I also said that the blog would have an emphasis on ‘the feminine’—a word I would not choose to use nowadays, because it is so misunderstood (though I reluctantly made use of a capitalised ‘The Feminine’ in my essay, which I hope I made clear was based on the material embodiment of sex, not on the stereotypes of gender—the ‘female principle’, not some airy-fairy, frilly ‘femininity’).
I have changed a great deal since I wrote that first post here. No doubt I’d want to alter some of what I wrote back then, because as it happens 2016 turned out to be a big turning point, as a few months after launching my blog I was thrust into a sudden confrontation with the problem of transgenderism (which I wrote about at length in Finding the Bedrock in 2023). It’s a thorny issue, but my stance is hardline, because it is based on compassion and a respect for natural limits. What we do to the Earth we do to ourselves; what we do to ourselves we do to the Earth.
Though the (hilarious) irony of transgender ideology, which is a backlash against the gains that women have made (and a dangerous denial of embodiment as our very human natures are colonised by biotechnologies, amongst other things) is that it has spawned a re-emergence of radical (materialist) feminism, which is sending out Medusan, snaky tentacles everywhere. It certainly was the catalyst that prompted me to begin reading more feminist literature in search of the kind of sense-making that only women (and some non-sexist and ecologically-minded men) can provide.
My thinking has developed in expansive ways since then, though of course I am, and will always be, merely a student of feminism. Circumstances mean that I feel unable to walk my talk as I would like, and imposter syndrome visits occasionally. But if reading and synthesising insights and feelings in writing and art is all I can do (however sporadically), then it is what I will do, and it will be enough.
When I first began drafting what became Asymmetrical Re-worlding I had initially titled the document play, because that is what it felt like I was doing. I was deep in the flow of creative, interconnected, nourishing, witchy thought and writing, and though progress each day was slow (my fatigued bodymind doesn’t work all that efficiently), the piece had a direction all of its own. I just had to have the patience to follow it to its eventual conclusion.
Of course, after writing an essay like that the usual thing happens—I discover yet more references and quotes I could have added, and I begin to follow other lines of inquiry that I wasn’t able to pursue.
One consideration is the crucial challenge and often lifelong process of coming to feminist consciousness: becoming ‘woman-identified’—meaning prioritising women and girls/children, and de-centring men. It’s obvious that the ‘postfeminists’ I was refuting in my essay series are still very much male-identified. ‘In complicity women embody patriarchal definitions of the feminine self; in co-optation women embody patriarchal definitions of the normative self (i.e., man’s)’, says Catherine Keller. ‘Both produce “male-identified” women, but in the first instance through complementarity, in the second through imitation’. (1) Postfeminists are doing the former, being the complicit complement to patriarchal men. Feminists aim to do neither. We are Virgin: one-in-ourselves. (2) (And no, that doesn’t mean we prize independence over interdependence, or that we can’t have relationships with worthy men.)

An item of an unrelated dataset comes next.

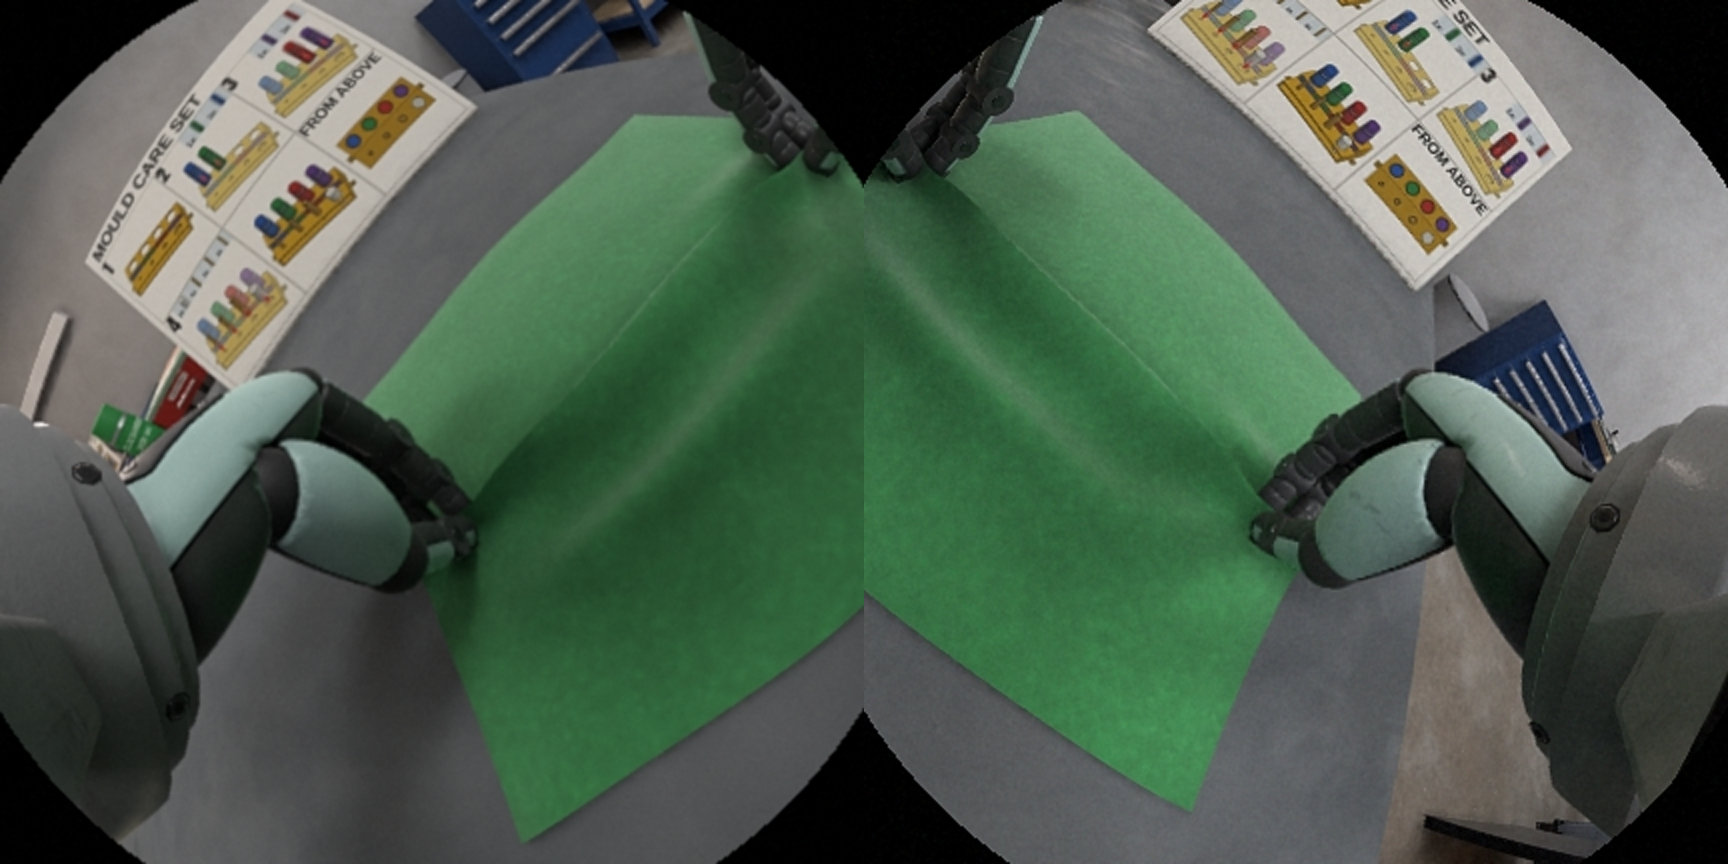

Additionally, the lack of critique of the system—just the argument that women shouldn’t participate in it (because only big strong men can do that without having an attack of the vapours, I guess) and should be dependent on men, is endlessly frustrating because it reveals a very limited understanding of women’s history (along with the destruction and unsustainability of civilisation itself). As Maria Mies argues, in terms of the polarity between men and women (and Man and Nature) which still influences female-male relations today, we need to look to the tragic legacy of the witch hunts (along with the development of capitalism), which eliminated all the real ‘bad women’ so a new construction of an artificial ‘good woman’ could replace them:
It seems that real living, strong and independent women had first to be physically destroyed and subdued before the men of the new bourgeois class could create a new romantic ideal of womanhood. An ideal in which the frail, submissive sentimental woman, one dependent on the man as ‘breadwinner and protector’, woman as the epitome of the world of feelings rather than of reason, plays the main role. As Sheila Rowbotham remarks, throughout the nineteenth century and even until today this romantic ideal of womanhood has been the ‘desired space’ for men’s longings and still largely determines the man-woman relationship. This ideal of womanhood was the necessary complement to the strong, enterprising, bourgeois white man who began to conquer and colonize the world for the sake of capital accumulation. (3)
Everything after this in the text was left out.